While Covid-19 was the most immediate economic issue of 2021, the Cop26 summit in Glasgow and a new climate action plan from the Government put a new focus on the target of reducing carbon emissions. Slowly but surely the scale of the challenge is

moving into view – and figures showing that emissions dropped by just 3.6 per cent in 2020, with much of the economy shut for long periods, underlined the challenges ahead.

The Climate Action Plan is designed to put Ireland on track to cut emissions by 51 per cent by 2030. But the scale of the transition is enormous – by 2030 the target is to have 80 per cent of electricity generated by renewables, a bedrock of the whole plan given that it requires the use of “clean” electricity across the economy.

A massive retrofitting programme is planned for homes and commercial buildings and by 2030 the target is to have nearly one million private electric vehicles on the road – meaning new purchases of petrol and diesel vehicles would by then be more or less phased out.

Next year, the targets for various sectors – ranges are suggested in the Climate Action Plan – are to be honed down to legally binding target figures. This will further intensify the debates now getting underway about what this means for different sectors – including agriculture, households, businesses and Government.

The days of climate fudge are slowly drawing to a close as we face the decisions ahead which will – like most major changes – bring costs, disruption and opportunities. All of course, within the context of the obvious point – if the world does not get to grips with this, the social and economic costs and disruption will be many times greater again.

The bottom line

2021 ends with significant uncertainties. Of course every year does. But not on this level. The potential wide and rapid transmission of Omicron adds a significant short-term risk and raises longer-term questions.

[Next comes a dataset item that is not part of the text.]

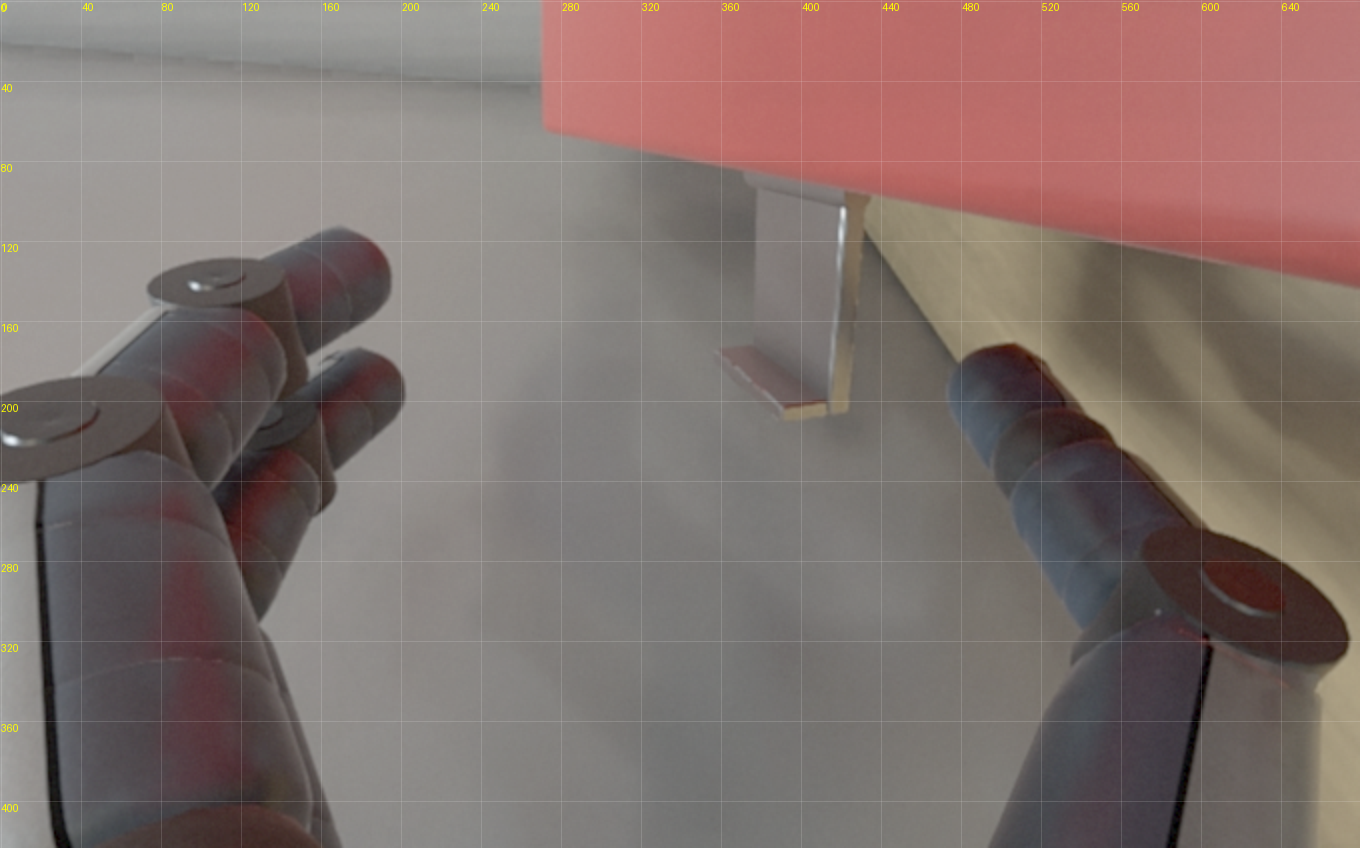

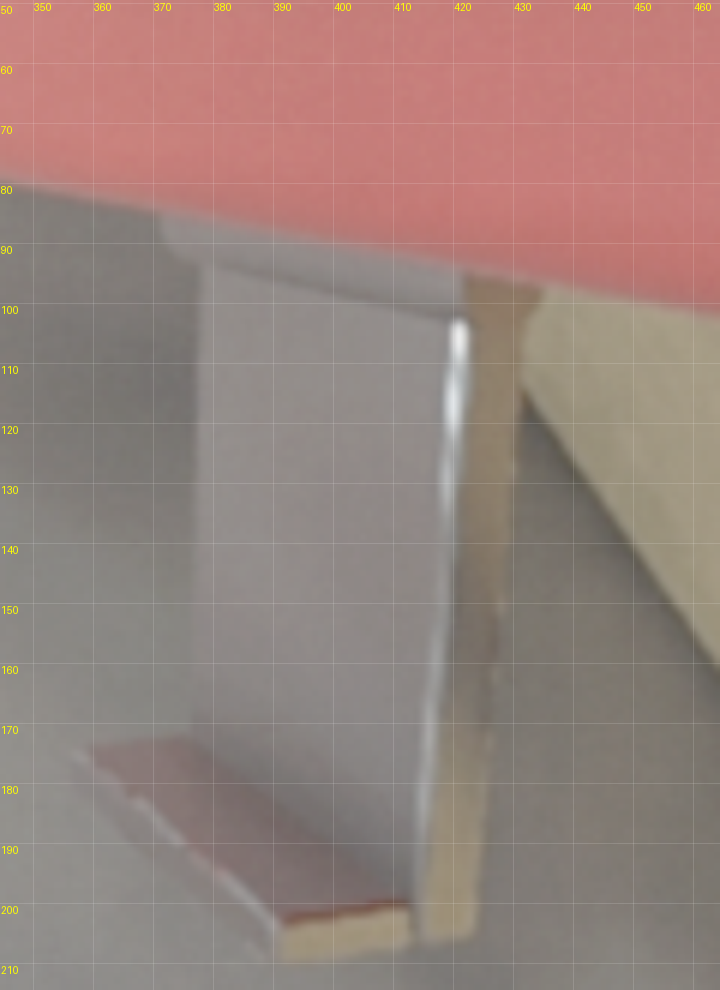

And the battered domestic sector, so resilient so far, faces increasing risks the longer restrictions go on – and the more consumer habits change.

So while we enter 2022 with the significant protection of vaccines, we are still battling Covid-19 and wondering whether the situation can be brought under some kind of control in 2022. In turn the Covid-19 situation will drive a lot of other things – policy from the ECB, for example, which is vital for Ireland and the general international economic backdrop.

The plus side is that we now know much of the Irish economy can truck on regardless, in turn creating resources for the sectors which can’t. 2022 will start much like 2021,with continued talk of restrictions and worry about infection levels. But after that is anybody’s guess.